Similar predictors have also been observed in the literature on anti–TNF therapy. Isolated colonic disease was associated with an improved response to anti–TNF in CD, in contrast to previous surgery and stricturing or penetrating phenotype.[25,52]

Initial response to ustekinumab. In a Spanish cohort, the initial response to ustekinumab was associated with clinical benefit at the end of follow–up at a median of 10 months (interquartile range: 5–21).[19] This finding is consistent with data from the CERTIFI study.[14]

Pharmacological aspects. A prospective study in 2 academic centres in Canada investigated associations between trough concentrations of ustekinumab and clinical, biomarker and endoscopic outcomes.[53] Sixty–two CD patients, who were anti–TNF refractory or intolerant, were enrolled. Patients received 90 mg of ustekinumab subcutaneously at weeks 0, 1 and 2 during induction and 90 mg every 4 or 8 weeks during maintenance. The mean trough concentration of ustekinumab at 26 weeks was higher in patients with an endoscopic response (defined by SES–CD reduction ≥ 50%). An optimal ustekinumab threshold trough concentration at week 26 or later was found to be 4.5 μg/mL (area under the curve = 0.67). Maintenance trough concentrations of ustekinumab above 4.5 μg/mL at 26 weeks or later were associated with endoscopic response. No association was found with clinical outcomes. It is important to note that the induction regimen was different than the currently approved dosing for CD.

Similar to vedolizumab, immunogenicity rates with ustekinumab use appear to be low: 2.3% at 1 year in the UNITI studies[15] and 0% at 26 weeks in the Canadian experience.[53]
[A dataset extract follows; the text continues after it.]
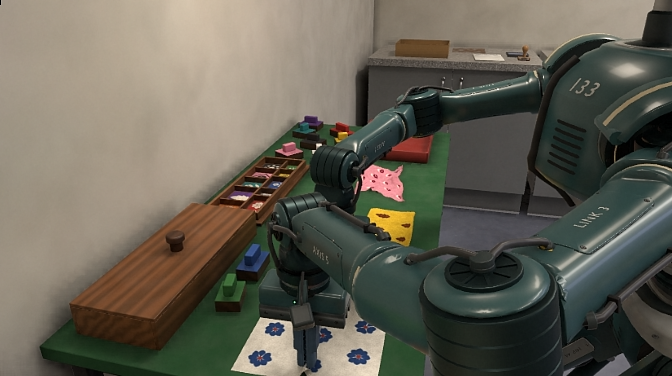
Concomitant immunomodulator. In a retrospective observational study performed in tertiary French (GETAID) and Swiss centres, 122 CD patients refractory to anti–TNF therapy were studied. Concomitant use of immunosuppressant at baseline was a predictive factor of clinical benefit at 3 months.[18] Ma et al found that concurrent immunomodulator was associated with a reduced risk of loss of response during maintenance treatment but not for induction.[16,20] However, Battat et al showed similar rates of steroid–free clinical remission, endoscopic response and remission between patients with or without immunomodulator. In addition, the average ustekinumab concentrations were similar regardless of immunomodulator use at weeks 10 and 26.[53] Further studies are needed to understand the potential benefit of concomitant immunomodulator with ustekinumab.

Previous anti–TNF or immunomodulator exposure. In phase 3 clinical trials, the rates of clinical response and remission at induction were higher in patients who had failed or were intolerant to conventional therapy (majority naïve to anti–TNF; UNITI–2) than in patients who had failed anti–TNF therapy (UNITI–1).[15] There is no data in observational studies comparing the response to ustekinumab between anti–TNF naive and exposed patients, since all patients included in these studies had failed or were intolerant to anti–TNF therapy.

Regarding prior immunomodulator exposure, a Spanish cohort found that having previously used 2 or more immunosuppressive drugs was associated with a long–term clinical benefit during maintenance (median follow–up: 10 months).[19]